Acusan a Marco Rubio de lógica nazi y gangsteril tras señalar a Maduro como fugitivo

El régimen de Nicolás Maduro respondió con dureza a las recientes declaraciones del secretario de Estado de Estados Unidos, Marco Rubio, quien durante una visita a Quito calificó al mandatario venezolano como un “fugitivo de la justicia estadounidense” por delitos de narcotráfico. El canciller Yván Gil rechazó las acusaciones y aseguró que el funcionario norteamericano recurre a una “lógica nazi y gangsteril” para desacreditar los informes internacionales que respaldan la lucha de Venezuela contra el crimen organizado.

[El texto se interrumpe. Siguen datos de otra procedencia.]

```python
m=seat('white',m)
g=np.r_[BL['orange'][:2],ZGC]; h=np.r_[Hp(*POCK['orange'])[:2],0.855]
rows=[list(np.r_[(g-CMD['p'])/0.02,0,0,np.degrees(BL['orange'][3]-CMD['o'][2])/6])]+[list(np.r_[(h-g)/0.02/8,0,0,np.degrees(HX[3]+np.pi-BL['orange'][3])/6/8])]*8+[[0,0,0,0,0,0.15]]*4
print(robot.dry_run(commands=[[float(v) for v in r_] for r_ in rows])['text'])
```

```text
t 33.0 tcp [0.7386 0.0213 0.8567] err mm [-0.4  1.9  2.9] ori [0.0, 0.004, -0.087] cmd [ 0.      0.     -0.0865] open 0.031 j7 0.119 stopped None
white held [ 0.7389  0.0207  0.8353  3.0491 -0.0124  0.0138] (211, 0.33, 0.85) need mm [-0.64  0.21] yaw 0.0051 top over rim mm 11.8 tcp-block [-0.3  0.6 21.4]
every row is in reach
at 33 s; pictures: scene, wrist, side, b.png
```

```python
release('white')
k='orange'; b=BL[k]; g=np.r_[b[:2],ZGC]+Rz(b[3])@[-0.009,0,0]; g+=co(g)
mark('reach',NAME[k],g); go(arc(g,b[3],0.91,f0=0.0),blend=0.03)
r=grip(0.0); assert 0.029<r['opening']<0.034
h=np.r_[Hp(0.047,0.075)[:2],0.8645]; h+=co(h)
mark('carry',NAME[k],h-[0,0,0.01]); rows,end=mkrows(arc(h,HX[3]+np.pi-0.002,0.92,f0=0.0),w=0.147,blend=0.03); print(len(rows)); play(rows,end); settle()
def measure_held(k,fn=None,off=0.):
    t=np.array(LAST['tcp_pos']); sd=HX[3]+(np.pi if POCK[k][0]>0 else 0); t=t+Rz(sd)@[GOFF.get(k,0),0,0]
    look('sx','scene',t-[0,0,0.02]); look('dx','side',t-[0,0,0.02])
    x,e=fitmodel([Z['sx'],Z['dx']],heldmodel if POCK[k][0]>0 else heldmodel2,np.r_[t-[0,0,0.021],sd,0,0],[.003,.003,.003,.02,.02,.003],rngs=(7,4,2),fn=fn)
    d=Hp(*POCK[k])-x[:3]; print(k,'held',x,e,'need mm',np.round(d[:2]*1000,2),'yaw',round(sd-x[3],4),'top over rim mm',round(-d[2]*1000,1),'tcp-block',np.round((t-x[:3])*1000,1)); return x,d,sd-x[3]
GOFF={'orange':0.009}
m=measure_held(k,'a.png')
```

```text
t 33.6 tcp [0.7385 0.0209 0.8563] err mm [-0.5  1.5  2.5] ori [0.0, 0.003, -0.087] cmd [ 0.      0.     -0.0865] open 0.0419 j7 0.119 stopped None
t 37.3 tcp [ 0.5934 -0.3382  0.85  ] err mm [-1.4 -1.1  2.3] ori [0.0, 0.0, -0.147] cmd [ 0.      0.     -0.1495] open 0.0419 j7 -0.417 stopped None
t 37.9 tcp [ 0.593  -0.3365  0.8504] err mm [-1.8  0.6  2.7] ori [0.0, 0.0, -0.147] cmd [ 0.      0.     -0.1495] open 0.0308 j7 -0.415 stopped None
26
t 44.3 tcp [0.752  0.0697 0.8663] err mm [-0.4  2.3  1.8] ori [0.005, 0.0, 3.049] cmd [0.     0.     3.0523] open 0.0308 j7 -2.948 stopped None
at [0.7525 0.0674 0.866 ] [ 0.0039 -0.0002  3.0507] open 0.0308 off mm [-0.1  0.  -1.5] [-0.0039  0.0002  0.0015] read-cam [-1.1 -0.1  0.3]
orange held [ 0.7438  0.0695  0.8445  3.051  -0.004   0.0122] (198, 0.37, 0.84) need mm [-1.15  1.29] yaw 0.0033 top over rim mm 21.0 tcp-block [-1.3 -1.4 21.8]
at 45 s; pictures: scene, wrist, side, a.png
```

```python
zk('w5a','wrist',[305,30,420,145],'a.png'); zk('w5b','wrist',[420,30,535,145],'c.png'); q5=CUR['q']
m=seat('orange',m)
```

Defensa con datos de la ONU

Gil sostuvo que Rubio ignora deliberadamente los reportes de la Oficina de las Naciones Unidas contra la Droga y el Delito (UNODC), los cuales ubican la participación de Venezuela en apenas un 5 % del tráfico mundial de estupefacientes. Afirmó, además, que el país no posee cultivos ilícitos desde hace décadas y que mantiene operativos permanentes contra las mafias del narcotráfico.

“Rubio no solo ataca a Venezuela, también agrede a la ONU y desacredita la evidencia científica con el único propósito de inventar enemigos y fomentar el odio”, dijo el canciller, quien acusó a Washington de usar este tipo de discursos para ocultar sus propios fracasos internos.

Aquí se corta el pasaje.